- Susan Mayne, director of FDA’s Center for Food Safety and Applied Nutrition, is retiring effective May 31. She has led CFSAN for more than eight years.
- As CFSAN director, Mayne worked to implement the Food Safety Modernization Act (FSMA), led labeling reforms, and spearheaded the use of new science at FDA through actions including standardizing whole genome sequencing for food safety issues and the first no questions letters for cultivated meat companies.
- As the Human Foods program at FDA is getting restructured, Mayne’s retirement means there will be vacancies in leadership at both of the major divisions that deal with food. Former Deputy Commissioner for Food Policy and Response Frank Yiannas resigned in February.
Unlike Yiannas’s departure, in which he directly addressed the problems he saw with the decentralized structure of the FDA’s food functions, Mayne’s retirement announcement has fewer overtones about the need to reform the agency.
In a note from Mayne distributed by CFSAN and shared by FDA staff, she noted she’s been eligible for retirement since 2021. She says that she strongly supports FDA Commissioner Robert Califf’s efforts to overhaul the Human Foods program, and that helped her time her retirement.

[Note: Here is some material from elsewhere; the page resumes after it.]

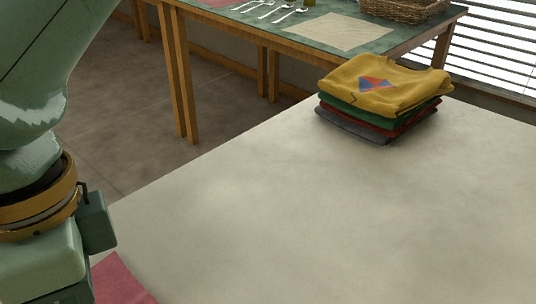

“[I]t is time for me to pass the leadership baton to a new generation of leadership who can commit to implementing the Commissioner’s vision in the coming years,” Mayne said in the note.
In a letter to FDA staff announcing Mayne’s retirement sent to Food Dive, Califf thanked her for her work and “thoughtfulness” in developing the vision and plans for the FDA’s Human Foods revamp.
“By building what I believe will be a transformative system that ensures seamless coordination across the FDA and with our many partners and stakeholders, we will continue to ensure that our nation has a safe, nutritious, and plentiful food supply. And this will stand as yet another of Susan’s many significant contributions to the advancement of public health and the strengthening of the FDA,” the letter states.
Mayne came to FDA after a long career in academia. She spent nearly three decades at Yale University, serving in this time in two leadership roles: chairman of the chronic disease epidemiology department and associate director of the Yale Cancer Center. According to her online biography at FDA, she has been author or co-author of nearly 250 scientific publications on food, nutrition and health.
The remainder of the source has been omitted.